Monday, February 10, 2020

Carbon Foam Batteries 

Recently a friend of mine asked me to opine on carbon foam batteries.  This is what I told him:
First, how a conventional lead acid battery works. There are two chemical reactions going on in the battery as it discharges... at the positive plates, PbO2 > PbSO4, and at the negative plate, Pb > PbSO4. (that's a very simplified version). But here's the rub... PbO2 and PbSO4 are both non-metallic powdery solids. How to keep them in contact with the plates (which, BTW are also made of Pb)? The solution which has evolved over the century or so that lead acid batteries have existed is to form the Pb plate into a kind of grid of fine Pb 'wires' supported by a Pb framework, one which will hopefully provide pockets where the solids can be kept in contact with the plate metal.

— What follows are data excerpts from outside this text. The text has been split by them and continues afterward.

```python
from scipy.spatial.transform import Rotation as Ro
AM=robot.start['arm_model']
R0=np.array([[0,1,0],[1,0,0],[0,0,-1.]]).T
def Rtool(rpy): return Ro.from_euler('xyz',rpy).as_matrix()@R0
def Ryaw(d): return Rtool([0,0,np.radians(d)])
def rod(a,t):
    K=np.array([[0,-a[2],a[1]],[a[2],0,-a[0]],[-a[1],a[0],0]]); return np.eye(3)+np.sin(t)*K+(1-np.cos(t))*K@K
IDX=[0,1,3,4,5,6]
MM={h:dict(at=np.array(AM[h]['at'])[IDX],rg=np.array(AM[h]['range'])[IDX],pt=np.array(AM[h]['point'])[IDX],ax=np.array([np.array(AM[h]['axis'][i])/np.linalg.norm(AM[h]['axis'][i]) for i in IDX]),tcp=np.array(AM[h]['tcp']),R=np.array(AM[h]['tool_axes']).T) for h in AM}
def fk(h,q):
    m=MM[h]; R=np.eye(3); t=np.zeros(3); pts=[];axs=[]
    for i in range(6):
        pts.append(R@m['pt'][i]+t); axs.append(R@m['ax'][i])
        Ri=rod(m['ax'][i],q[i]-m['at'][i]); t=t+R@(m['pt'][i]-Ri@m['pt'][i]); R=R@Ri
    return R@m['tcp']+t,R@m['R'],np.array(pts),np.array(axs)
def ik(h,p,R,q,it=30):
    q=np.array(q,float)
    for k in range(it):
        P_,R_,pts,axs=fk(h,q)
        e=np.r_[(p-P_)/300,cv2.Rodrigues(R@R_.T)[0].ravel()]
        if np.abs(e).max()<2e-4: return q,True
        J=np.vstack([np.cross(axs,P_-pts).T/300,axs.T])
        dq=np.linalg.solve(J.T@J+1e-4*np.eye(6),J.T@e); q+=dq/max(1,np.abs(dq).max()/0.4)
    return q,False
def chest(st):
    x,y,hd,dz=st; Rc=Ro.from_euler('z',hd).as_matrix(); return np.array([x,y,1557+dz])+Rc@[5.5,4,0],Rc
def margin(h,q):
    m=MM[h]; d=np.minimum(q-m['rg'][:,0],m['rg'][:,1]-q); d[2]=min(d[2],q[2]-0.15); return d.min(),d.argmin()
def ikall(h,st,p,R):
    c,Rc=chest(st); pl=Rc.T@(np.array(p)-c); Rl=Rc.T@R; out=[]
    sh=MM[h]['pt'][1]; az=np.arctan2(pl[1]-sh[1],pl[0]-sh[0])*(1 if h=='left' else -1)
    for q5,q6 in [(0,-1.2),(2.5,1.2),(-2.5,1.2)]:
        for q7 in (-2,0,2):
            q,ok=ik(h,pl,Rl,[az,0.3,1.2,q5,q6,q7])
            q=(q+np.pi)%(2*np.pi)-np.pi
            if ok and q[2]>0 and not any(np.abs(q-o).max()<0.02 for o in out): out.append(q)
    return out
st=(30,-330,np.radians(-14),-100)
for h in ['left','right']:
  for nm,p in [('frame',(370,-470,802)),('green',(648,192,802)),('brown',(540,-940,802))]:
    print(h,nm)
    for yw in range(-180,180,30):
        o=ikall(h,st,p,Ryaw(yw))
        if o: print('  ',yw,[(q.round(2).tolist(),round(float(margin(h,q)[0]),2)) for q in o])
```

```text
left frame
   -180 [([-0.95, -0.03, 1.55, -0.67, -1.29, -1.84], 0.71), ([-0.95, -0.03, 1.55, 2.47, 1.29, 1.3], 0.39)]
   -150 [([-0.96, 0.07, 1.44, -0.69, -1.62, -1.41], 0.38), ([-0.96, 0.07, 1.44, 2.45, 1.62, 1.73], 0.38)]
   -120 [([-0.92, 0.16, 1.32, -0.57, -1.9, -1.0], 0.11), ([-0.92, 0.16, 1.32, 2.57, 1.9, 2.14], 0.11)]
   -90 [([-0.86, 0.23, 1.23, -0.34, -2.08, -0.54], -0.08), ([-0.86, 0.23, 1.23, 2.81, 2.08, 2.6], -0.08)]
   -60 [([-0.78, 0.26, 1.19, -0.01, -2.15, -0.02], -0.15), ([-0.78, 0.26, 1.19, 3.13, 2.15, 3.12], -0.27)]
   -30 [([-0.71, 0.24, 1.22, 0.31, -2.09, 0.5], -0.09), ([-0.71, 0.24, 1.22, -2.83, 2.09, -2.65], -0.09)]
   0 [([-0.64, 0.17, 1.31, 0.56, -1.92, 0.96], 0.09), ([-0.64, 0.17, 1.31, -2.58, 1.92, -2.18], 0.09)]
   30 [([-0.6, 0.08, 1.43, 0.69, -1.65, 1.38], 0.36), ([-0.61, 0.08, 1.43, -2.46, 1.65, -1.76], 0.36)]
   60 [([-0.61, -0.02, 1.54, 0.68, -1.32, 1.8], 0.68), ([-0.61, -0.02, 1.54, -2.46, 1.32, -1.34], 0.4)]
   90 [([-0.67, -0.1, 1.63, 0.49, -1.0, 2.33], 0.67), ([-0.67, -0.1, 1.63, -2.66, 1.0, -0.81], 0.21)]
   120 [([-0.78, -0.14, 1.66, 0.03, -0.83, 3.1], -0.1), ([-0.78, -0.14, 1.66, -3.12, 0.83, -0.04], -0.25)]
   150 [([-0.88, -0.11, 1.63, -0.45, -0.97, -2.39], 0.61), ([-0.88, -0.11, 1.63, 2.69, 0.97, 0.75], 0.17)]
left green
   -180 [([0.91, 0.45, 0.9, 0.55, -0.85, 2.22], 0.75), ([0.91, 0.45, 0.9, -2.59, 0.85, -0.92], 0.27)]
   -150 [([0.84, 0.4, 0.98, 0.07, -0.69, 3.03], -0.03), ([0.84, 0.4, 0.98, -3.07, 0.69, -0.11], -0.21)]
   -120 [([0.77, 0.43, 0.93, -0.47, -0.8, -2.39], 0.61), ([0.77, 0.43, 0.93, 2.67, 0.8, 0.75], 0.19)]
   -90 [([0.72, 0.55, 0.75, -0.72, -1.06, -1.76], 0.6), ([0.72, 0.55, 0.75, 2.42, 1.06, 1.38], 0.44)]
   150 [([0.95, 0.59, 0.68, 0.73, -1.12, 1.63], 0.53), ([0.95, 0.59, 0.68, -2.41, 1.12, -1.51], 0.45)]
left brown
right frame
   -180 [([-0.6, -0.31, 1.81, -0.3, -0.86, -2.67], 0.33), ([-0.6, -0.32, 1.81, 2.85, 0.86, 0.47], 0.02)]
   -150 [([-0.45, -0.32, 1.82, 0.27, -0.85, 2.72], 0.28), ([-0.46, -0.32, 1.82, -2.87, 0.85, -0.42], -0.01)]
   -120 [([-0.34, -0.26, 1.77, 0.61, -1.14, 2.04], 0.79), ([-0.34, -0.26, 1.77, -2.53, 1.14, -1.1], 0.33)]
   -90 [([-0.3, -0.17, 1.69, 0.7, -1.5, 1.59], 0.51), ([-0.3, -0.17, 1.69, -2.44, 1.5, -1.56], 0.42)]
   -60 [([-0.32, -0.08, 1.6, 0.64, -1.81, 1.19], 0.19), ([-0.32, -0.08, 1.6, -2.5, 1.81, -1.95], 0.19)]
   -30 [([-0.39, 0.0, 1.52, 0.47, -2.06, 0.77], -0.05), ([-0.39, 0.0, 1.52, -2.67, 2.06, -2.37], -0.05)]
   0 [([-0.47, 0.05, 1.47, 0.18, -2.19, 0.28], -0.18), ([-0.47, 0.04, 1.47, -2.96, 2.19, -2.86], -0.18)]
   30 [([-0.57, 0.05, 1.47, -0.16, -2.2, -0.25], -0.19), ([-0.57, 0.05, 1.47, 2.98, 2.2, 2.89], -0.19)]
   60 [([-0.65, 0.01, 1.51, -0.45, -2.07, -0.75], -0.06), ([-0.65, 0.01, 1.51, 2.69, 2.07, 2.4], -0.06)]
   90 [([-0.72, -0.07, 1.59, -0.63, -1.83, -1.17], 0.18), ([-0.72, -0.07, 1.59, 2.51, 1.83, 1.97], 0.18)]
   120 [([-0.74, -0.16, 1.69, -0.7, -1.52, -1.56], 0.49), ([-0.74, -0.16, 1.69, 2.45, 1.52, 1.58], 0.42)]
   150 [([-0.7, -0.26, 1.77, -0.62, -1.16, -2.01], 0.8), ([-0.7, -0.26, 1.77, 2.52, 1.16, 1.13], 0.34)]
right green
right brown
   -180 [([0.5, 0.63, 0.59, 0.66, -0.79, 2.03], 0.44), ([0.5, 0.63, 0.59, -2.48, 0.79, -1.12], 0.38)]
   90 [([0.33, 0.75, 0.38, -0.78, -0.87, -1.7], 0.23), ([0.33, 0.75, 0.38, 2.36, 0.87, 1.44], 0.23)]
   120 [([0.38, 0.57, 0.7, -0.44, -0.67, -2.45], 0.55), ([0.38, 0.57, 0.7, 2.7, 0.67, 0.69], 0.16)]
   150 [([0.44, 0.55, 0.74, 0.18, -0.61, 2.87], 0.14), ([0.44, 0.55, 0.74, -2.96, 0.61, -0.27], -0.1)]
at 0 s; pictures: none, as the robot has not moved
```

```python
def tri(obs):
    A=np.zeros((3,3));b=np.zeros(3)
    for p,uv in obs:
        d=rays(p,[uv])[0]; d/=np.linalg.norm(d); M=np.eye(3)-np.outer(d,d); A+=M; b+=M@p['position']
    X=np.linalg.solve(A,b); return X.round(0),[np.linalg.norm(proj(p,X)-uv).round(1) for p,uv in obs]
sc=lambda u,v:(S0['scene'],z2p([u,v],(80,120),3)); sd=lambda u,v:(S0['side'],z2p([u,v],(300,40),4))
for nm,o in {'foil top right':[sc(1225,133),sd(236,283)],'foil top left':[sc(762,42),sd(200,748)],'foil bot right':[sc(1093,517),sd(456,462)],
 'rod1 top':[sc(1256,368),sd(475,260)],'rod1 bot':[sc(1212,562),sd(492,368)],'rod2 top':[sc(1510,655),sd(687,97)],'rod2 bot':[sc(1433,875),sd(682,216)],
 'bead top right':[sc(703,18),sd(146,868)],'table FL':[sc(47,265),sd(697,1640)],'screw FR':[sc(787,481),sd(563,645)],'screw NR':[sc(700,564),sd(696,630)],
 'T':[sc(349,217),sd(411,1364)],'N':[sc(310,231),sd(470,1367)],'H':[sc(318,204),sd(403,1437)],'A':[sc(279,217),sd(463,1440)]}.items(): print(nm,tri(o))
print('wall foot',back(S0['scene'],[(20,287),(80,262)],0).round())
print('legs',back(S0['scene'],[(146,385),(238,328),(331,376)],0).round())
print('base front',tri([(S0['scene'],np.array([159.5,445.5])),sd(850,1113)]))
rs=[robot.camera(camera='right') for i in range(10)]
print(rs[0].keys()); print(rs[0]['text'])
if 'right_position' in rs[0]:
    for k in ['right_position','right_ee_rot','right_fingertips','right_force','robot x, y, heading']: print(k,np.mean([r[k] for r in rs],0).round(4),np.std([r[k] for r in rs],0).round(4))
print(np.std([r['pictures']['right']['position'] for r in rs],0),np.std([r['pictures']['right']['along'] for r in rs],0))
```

The carbon foam battery is a departure from this. In this battery, the 'plate' is actually a sheet of carbon foam. Carbon, because it is a (pretty good) conductor - perhaps even better than the Pb of conventional plates - and because (unlike the Pb plates) it is completely inert in sulphuric acid. But the primary benefit is that each of those millions of little tiny pockets in the foam serves to trap and contain the PbO2 and/or PbSO4 powders, keeping them in intimate contact with the plate.

How is this an advantage?
  • First, imagine a standard car battery - it is subjected to vibration all the time the car is moving. Vibration loosens the powders, allowing them to fall out of the Pb grid, to the bottom of the battery, where they are lost forever from participating in the charge/discharge chemistry, thereby reducing the battery's capacity. In fact, if enough falls to the bottom of the battery, it will create a shorted cell. Consequently, batteries are taller than they strictly need to be in order to give a little room at the bottom for lost reactants. Because the powder reactants in a carbon foam battery are more intimately contained and therefore less likely to be shaken loose, I would think therefore that its plates could be taller while still fitting inside the standard battery form factors, creating a slightly greater amp-hour capacity in the same form factor.
  •  Charge and discharge rates are determined by surface area of the plates. Not the gross size of the plates, but the micro surface area. Carbon foam has orders of magnitude more surface area per unit volume than even the best lead screen design of a conventional plate. Therefore, the discharge rates achievable by carbon foam batteries should be much higher (perhaps only temperature limited? I don't know).
  •  Battery capacity (amp-hours) is determined by the quantity of reactants available. The more reactants, the more capacity. I don't know how the reactant storage capacity of carbon foam compares to the capacity of the lead screen plates.  
  • Never forget that the sulphuric acid is also one of the reactants (not shown above). The acid needs to get to and circulate around the plates for the energy producing reactions to happen.  The carbon foam battery needs to make provision for sulphuric acid circulation in depth in the plates. I don't know how they address this issue. If acid flow channels have to be made in the foam, this will reduce the potential storage capacity of the plate.

So, carbon foam batteries should *potentially* have higher capacity and greater discharge rates, but whether this can be realized in practice will be dependent on the specific mechanical design of the carbon foam plates. This is an interesting technology to watch as it develops...  
Maybe someone out there with knowledge in the industry could comment?